Sulit untuk tidak mempercayainya karena itu adalah kata-kata Gu Ja-in, tetapi angka itu sangat fantastis sehingga saya sama sekali tidak bisa merasakannya.
Putra yang disebut jenius di media dan memecahkan semua rekor itu memiliki kemampuan sebesar 92.
Tapi 97?
Apakah itu juga seorang kadet sihir?
Melihat Ahn Seok-gu yang wajahnya tampak berubah, Goo Ja-in memasang wajah tenang dan lemah.
Dia tersenyum tipis dan menunjuk ke cangkir kopi di depannya.

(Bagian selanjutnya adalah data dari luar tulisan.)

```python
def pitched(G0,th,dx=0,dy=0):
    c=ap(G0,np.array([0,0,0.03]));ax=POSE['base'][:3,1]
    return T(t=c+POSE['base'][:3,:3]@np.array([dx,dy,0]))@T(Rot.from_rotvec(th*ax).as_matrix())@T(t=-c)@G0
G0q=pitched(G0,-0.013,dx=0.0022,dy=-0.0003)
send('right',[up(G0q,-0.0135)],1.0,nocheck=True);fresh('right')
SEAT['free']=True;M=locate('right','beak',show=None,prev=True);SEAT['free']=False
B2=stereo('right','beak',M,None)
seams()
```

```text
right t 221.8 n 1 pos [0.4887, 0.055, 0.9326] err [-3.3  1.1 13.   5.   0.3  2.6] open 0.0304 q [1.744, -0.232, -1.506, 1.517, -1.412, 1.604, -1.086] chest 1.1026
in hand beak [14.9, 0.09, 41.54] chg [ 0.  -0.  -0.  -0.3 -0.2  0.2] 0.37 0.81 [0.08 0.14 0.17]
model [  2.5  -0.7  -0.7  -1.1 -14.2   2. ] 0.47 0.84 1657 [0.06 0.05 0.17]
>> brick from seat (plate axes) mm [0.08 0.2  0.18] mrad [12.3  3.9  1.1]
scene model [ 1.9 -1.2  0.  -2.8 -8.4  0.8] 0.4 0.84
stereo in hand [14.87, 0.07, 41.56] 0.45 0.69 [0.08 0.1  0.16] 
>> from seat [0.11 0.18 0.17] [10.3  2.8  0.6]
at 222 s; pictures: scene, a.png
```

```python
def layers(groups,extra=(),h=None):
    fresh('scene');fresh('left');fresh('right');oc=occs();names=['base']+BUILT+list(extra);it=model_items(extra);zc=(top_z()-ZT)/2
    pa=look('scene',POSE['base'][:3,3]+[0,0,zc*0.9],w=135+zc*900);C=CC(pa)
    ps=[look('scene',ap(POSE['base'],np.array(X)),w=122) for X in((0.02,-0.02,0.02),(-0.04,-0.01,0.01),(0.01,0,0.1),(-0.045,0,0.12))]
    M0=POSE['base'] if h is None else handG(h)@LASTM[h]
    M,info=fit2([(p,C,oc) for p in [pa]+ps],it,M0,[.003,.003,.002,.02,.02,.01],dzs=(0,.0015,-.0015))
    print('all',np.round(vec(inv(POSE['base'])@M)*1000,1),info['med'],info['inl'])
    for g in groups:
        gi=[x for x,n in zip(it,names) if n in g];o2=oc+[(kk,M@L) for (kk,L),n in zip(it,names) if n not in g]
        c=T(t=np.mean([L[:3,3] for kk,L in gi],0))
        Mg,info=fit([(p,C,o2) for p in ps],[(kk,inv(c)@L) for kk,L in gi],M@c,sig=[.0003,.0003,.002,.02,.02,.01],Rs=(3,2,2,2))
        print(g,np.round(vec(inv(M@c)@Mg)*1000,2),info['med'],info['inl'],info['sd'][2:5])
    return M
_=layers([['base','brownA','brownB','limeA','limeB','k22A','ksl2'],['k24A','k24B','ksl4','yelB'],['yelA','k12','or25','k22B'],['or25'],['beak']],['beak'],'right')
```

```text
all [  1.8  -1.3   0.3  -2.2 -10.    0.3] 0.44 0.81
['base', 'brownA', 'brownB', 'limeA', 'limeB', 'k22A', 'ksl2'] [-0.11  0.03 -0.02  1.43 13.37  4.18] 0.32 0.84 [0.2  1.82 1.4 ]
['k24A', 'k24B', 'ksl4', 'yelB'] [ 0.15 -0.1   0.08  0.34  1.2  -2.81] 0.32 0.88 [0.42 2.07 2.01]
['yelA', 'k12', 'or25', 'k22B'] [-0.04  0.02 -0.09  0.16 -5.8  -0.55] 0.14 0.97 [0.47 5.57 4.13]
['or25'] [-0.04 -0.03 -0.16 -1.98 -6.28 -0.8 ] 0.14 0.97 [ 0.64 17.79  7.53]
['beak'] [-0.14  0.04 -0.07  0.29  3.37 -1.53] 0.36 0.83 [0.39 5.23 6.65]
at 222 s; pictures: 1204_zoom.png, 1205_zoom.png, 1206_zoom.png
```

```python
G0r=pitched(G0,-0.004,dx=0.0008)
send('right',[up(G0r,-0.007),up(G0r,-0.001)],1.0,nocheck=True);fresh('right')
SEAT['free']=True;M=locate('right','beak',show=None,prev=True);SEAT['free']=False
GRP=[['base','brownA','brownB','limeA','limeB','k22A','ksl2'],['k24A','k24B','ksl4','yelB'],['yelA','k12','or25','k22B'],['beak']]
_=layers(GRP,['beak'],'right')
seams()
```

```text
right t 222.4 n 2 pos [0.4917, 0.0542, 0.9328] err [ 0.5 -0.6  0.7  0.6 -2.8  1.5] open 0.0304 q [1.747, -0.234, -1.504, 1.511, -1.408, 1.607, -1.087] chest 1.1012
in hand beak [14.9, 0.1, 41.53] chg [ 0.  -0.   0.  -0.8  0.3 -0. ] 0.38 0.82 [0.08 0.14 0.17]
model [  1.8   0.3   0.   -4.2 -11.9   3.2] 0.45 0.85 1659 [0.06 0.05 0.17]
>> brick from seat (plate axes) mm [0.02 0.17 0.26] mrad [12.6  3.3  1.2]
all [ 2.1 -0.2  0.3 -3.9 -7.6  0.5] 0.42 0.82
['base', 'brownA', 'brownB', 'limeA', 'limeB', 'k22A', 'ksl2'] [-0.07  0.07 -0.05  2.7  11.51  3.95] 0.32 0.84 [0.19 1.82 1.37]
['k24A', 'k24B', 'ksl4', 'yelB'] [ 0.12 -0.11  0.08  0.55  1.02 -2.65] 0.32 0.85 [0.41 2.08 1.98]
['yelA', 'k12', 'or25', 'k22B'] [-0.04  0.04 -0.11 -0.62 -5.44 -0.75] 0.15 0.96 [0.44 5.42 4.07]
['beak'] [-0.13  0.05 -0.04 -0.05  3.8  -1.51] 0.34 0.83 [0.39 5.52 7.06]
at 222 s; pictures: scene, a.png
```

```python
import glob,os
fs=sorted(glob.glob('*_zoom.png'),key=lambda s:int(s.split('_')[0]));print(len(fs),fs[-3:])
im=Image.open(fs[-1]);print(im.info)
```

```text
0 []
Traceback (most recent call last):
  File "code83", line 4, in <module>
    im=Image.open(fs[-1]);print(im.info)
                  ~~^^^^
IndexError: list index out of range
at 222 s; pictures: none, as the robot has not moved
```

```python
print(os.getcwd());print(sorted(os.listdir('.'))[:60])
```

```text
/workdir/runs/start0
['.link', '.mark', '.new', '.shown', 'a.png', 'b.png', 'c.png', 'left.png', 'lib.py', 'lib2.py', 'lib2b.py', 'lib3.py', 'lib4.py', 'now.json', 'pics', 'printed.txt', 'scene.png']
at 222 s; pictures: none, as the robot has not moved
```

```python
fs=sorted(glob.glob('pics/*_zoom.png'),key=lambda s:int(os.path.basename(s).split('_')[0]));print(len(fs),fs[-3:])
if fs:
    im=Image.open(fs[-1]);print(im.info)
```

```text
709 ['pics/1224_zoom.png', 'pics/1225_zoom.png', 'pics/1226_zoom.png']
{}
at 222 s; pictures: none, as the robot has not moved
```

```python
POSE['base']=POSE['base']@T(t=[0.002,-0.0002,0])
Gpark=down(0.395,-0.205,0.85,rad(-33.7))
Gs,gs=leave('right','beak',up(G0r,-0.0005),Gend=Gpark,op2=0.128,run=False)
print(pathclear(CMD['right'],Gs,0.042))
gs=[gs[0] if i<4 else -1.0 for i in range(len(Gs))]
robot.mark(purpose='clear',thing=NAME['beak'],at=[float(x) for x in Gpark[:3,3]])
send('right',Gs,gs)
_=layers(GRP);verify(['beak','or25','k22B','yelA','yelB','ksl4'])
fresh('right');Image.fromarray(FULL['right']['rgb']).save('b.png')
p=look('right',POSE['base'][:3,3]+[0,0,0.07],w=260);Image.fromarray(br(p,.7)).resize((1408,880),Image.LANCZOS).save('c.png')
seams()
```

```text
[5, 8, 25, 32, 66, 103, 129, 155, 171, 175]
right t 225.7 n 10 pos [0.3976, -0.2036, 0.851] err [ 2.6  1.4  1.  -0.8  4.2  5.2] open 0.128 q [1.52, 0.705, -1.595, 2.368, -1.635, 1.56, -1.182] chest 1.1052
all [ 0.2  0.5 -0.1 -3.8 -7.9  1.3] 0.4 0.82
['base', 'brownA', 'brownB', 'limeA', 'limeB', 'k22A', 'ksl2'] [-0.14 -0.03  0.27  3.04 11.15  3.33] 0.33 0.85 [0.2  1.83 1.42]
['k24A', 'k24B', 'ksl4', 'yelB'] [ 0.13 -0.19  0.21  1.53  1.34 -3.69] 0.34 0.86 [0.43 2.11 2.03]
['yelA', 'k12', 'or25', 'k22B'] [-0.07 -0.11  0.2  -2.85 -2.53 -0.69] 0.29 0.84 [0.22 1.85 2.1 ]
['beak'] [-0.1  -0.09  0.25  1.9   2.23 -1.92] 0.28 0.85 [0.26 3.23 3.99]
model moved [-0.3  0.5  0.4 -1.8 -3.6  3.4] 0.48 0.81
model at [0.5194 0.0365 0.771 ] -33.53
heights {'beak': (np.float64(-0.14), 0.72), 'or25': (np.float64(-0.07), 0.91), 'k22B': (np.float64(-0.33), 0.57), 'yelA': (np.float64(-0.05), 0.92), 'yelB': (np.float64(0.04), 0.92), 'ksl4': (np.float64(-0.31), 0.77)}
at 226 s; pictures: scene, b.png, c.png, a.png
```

“……ini. Sudah dingin. Haruskah saya meminta Anda untuk kembali?”
“……tidak. Saya permisi dulu. Terima kasih atas waktu Anda.”
“Terima kasih kembali.”
Ahn Seok-gu bangkit, meninggalkan hotel, dan masuk ke dalam mobil.
Dia terus mengulang satu hal berulang-ulang, berpikir dan berpikir.
“Min Jae-hyeon… Beraninya kita kalah dari dunia sihir, Hoyeoni?”
Wajahnya meringis hebat.
Sudah lama sekali sejak mobilnya melaju melebihi batas kecepatan di jalan raya.